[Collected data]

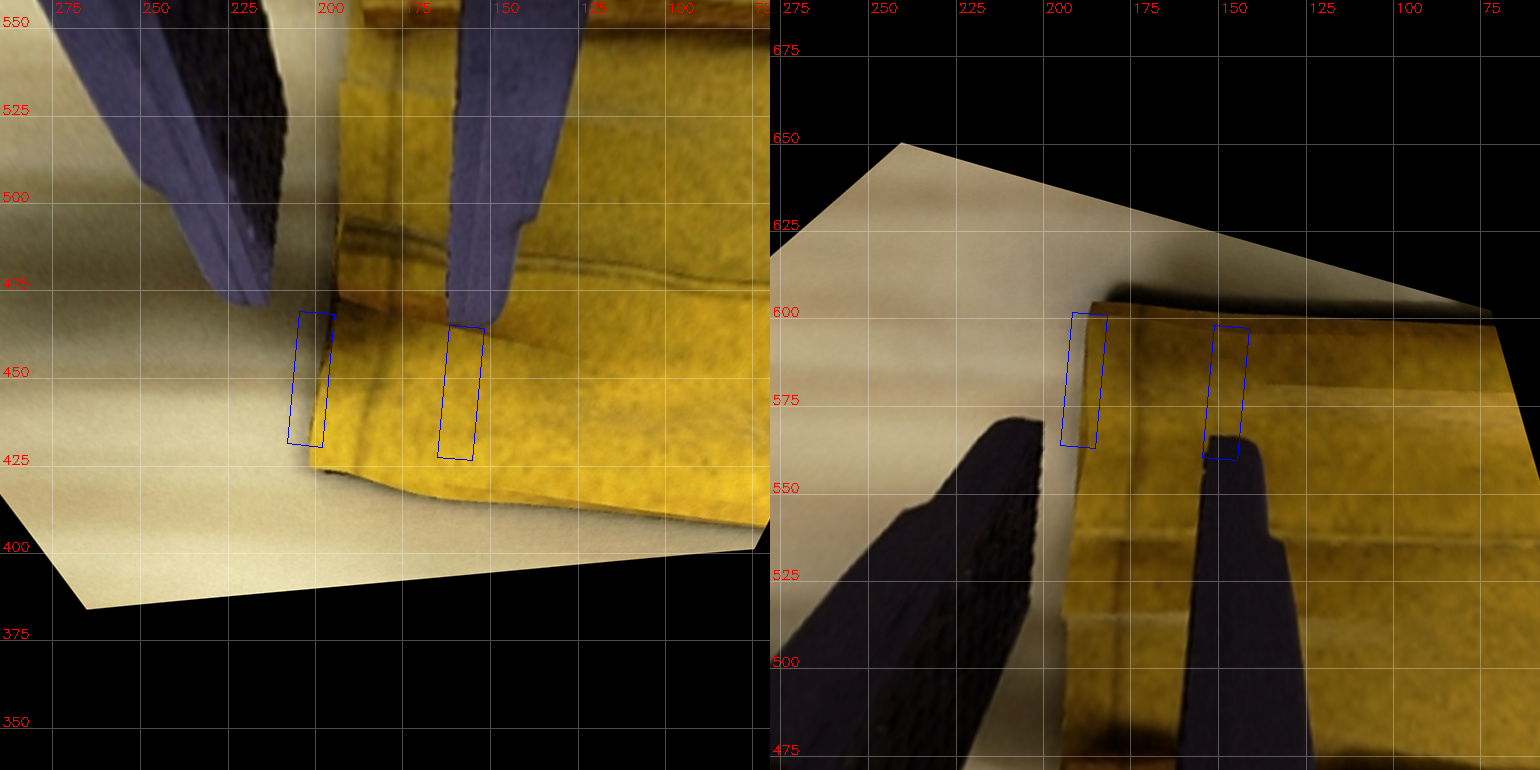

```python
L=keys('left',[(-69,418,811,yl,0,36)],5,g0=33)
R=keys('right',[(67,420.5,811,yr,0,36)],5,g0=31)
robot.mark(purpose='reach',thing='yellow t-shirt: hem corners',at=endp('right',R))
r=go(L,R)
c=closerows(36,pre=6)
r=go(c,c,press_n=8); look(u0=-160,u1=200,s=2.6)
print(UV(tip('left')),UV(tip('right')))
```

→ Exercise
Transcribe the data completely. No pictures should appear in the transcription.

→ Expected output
```python
L=keys('left',[(-69,418,811,yl,0,36)],5,g0=33)
R=keys('right',[(67,420.5,811,yr,0,36)],5,g0=31)
robot.mark(purpose='reach',thing='yellow t-shirt: hem corners',at=endp('right',R))
r=go(L,R)
c=closerows(36,pre=6)
r=go(c,c,press_n=8); look(u0=-160,u1=200,s=2.6)
print(UV(tip('left')),UV(tip('right')))
```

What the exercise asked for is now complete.